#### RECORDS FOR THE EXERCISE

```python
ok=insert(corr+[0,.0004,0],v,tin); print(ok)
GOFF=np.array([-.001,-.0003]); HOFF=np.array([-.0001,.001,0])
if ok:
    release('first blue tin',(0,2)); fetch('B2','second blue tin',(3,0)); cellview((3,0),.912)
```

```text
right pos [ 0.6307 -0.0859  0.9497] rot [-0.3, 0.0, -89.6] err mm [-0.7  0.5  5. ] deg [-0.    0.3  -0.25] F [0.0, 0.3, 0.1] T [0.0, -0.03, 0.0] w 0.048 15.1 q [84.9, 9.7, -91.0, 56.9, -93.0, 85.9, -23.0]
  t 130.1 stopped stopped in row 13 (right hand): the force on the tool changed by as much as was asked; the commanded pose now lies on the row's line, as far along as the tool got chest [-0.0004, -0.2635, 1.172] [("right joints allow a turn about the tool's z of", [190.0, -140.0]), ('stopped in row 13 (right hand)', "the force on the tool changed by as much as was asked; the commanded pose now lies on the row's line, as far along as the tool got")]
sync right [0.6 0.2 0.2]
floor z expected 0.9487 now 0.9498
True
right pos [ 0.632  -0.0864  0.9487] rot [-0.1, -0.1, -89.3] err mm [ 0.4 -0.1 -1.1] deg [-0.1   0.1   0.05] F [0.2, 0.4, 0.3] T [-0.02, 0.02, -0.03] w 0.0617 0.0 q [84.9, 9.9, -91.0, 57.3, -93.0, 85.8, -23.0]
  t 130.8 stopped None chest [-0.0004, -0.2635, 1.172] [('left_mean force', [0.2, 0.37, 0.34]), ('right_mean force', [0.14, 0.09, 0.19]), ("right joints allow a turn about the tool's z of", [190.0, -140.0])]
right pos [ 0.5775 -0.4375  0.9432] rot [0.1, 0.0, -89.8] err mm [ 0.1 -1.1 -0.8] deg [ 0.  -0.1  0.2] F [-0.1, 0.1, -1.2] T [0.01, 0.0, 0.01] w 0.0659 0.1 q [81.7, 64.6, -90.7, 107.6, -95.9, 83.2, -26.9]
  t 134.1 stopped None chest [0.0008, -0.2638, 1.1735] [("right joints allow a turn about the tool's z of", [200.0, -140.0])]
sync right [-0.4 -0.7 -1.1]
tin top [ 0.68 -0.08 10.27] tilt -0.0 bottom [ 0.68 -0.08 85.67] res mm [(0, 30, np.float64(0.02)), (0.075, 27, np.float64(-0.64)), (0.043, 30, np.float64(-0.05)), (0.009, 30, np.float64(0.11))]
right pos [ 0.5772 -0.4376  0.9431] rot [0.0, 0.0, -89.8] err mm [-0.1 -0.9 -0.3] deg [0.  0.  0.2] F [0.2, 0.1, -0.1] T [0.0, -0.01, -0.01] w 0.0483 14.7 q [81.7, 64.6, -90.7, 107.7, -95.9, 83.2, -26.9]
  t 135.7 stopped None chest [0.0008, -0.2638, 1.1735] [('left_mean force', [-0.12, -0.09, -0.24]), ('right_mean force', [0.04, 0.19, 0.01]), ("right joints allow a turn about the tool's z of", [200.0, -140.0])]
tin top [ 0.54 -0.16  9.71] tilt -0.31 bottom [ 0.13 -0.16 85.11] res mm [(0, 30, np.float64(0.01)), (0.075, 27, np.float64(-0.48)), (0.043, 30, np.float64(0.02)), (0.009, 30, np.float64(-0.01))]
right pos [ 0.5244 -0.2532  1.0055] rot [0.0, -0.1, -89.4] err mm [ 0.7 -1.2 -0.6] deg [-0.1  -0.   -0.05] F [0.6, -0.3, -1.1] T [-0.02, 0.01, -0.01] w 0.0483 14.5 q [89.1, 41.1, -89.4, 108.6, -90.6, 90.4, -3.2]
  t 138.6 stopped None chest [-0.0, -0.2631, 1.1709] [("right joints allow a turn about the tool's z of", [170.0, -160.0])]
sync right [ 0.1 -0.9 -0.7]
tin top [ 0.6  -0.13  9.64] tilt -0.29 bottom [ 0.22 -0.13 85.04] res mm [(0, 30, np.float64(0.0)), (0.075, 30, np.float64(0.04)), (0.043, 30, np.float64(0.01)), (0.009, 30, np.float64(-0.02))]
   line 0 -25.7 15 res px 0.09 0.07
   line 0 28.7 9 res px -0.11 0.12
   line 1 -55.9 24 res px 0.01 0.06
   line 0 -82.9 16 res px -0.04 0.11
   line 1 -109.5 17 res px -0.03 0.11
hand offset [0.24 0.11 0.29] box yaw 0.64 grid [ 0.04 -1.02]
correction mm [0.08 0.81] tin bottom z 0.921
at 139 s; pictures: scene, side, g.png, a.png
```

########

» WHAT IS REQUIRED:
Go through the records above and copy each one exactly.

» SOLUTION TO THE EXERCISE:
```python
ok=insert(corr+[0,.0004,0],v,tin); print(ok)
GOFF=np.array([-.001,-.0003]); HOFF=np.array([-.0001,.001,0])
if ok:
    release('first blue tin',(0,2)); fetch('B2','second blue tin',(3,0)); cellview((3,0),.912)
```

```text
right pos [ 0.6307 -0.0859  0.9497] rot [-0.3, 0.0, -89.6] err mm [-0.7  0.5  5. ] deg [-0.    0.3  -0.25] F [0.0, 0.3, 0.1] T [0.0, -0.03, 0.0] w 0.048 15.1 q [84.9, 9.7, -91.0, 56.9, -93.0, 85.9, -23.0]
  t 130.1 stopped stopped in row 13 (right hand): the force on the tool changed by as much as was asked; the commanded pose now lies on the row's line, as far along as the tool got chest [-0.0004, -0.2635, 1.172] [("right joints allow a turn about the tool's z of", [190.0, -140.0]), ('stopped in row 13 (right hand)', "the force on the tool changed by as much as was asked; the commanded pose now lies on the row's line, as far along as the tool got")]
sync right [0.6 0.2 0.2]
floor z expected 0.9487 now 0.9498
True
right pos [ 0.632  -0.0864  0.9487] rot [-0.1, -0.1, -89.3] err mm [ 0.4 -0.1 -1.1] deg [-0.1   0.1   0.05] F [0.2, 0.4, 0.3] T [-0.02, 0.02, -0.03] w 0.0617 0.0 q [84.9, 9.9, -91.0, 57.3, -93.0, 85.8, -23.0]
  t 130.8 stopped None chest [-0.0004, -0.2635, 1.172] [('left_mean force', [0.2, 0.37, 0.34]), ('right_mean force', [0.14, 0.09, 0.19]), ("right joints allow a turn about the tool's z of", [190.0, -140.0])]
right pos [ 0.5775 -0.4375  0.9432] rot [0.1, 0.0, -89.8] err mm [ 0.1 -1.1 -0.8] deg [ 0.  -0.1  0.2] F [-0.1, 0.1, -1.2] T [0.01, 0.0, 0.01] w 0.0659 0.1 q [81.7, 64.6, -90.7, 107.6, -95.9, 83.2, -26.9]
  t 134.1 stopped None chest [0.0008, -0.2638, 1.1735] [("right joints allow a turn about the tool's z of", [200.0, -140.0])]
sync right [-0.4 -0.7 -1.1]
tin top [ 0.68 -0.08 10.27] tilt -0.0 bottom [ 0.68 -0.08 85.67] res mm [(0, 30, np.float64(0.02)), (0.075, 27, np.float64(-0.64)), (0.043, 30, np.float64(-0.05)), (0.009, 30, np.float64(0.11))]
right pos [ 0.5772 -0.4376  0.9431] rot [0.0, 0.0, -89.8] err mm [-0.1 -0.9 -0.3] deg [0.  0.  0.2] F [0.2, 0.1, -0.1] T [0.0, -0.01, -0.01] w 0.0483 14.7 q [81.7, 64.6, -90.7, 107.7, -95.9, 83.2, -26.9]
  t 135.7 stopped None chest [0.0008, -0.2638, 1.1735] [('left_mean force', [-0.12, -0.09, -0.24]), ('right_mean force', [0.04, 0.19, 0.01]), ("right joints allow a turn about the tool's z of", [200.0, -140.0])]
tin top [ 0.54 -0.16  9.71] tilt -0.31 bottom [ 0.13 -0.16 85.11] res mm [(0, 30, np.float64(0.01)), (0.075, 27, np.float64(-0.48)), (0.043, 30, np.float64(0.02)), (0.009, 30, np.float64(-0.01))]
right pos [ 0.5244 -0.2532  1.0055] rot [0.0, -0.1, -89.4] err mm [ 0.7 -1.2 -0.6] deg [-0.1  -0.   -0.05] F [0.6, -0.3, -1.1] T [-0.02, 0.01, -0.01] w 0.0483 14.5 q [89.1, 41.1, -89.4, 108.6, -90.6, 90.4, -3.2]
  t 138.6 stopped None chest [-0.0, -0.2631, 1.1709] [("right joints allow a turn about the tool's z of", [170.0, -160.0])]
sync right [ 0.1 -0.9 -0.7]
tin top [ 0.6  -0.13  9.64] tilt -0.29 bottom [ 0.22 -0.13 85.04] res mm [(0, 30, np.float64(0.0)), (0.075, 30, np.float64(0.04)), (0.043, 30, np.float64(0.01)), (0.009, 30, np.float64(-0.02))]
   line 0 -25.7 15 res px 0.09 0.07
   line 0 28.7 9 res px -0.11 0.12
   line 1 -55.9 24 res px 0.01 0.06
   line 0 -82.9 16 res px -0.04 0.11
   line 1 -109.5 17 res px -0.03 0.11
hand offset [0.24 0.11 0.29] box yaw 0.64 grid [ 0.04 -1.02]
correction mm [0.08 0.81] tin bottom z 0.921
at 139 s; pictures: scene, side, g.png, a.png
```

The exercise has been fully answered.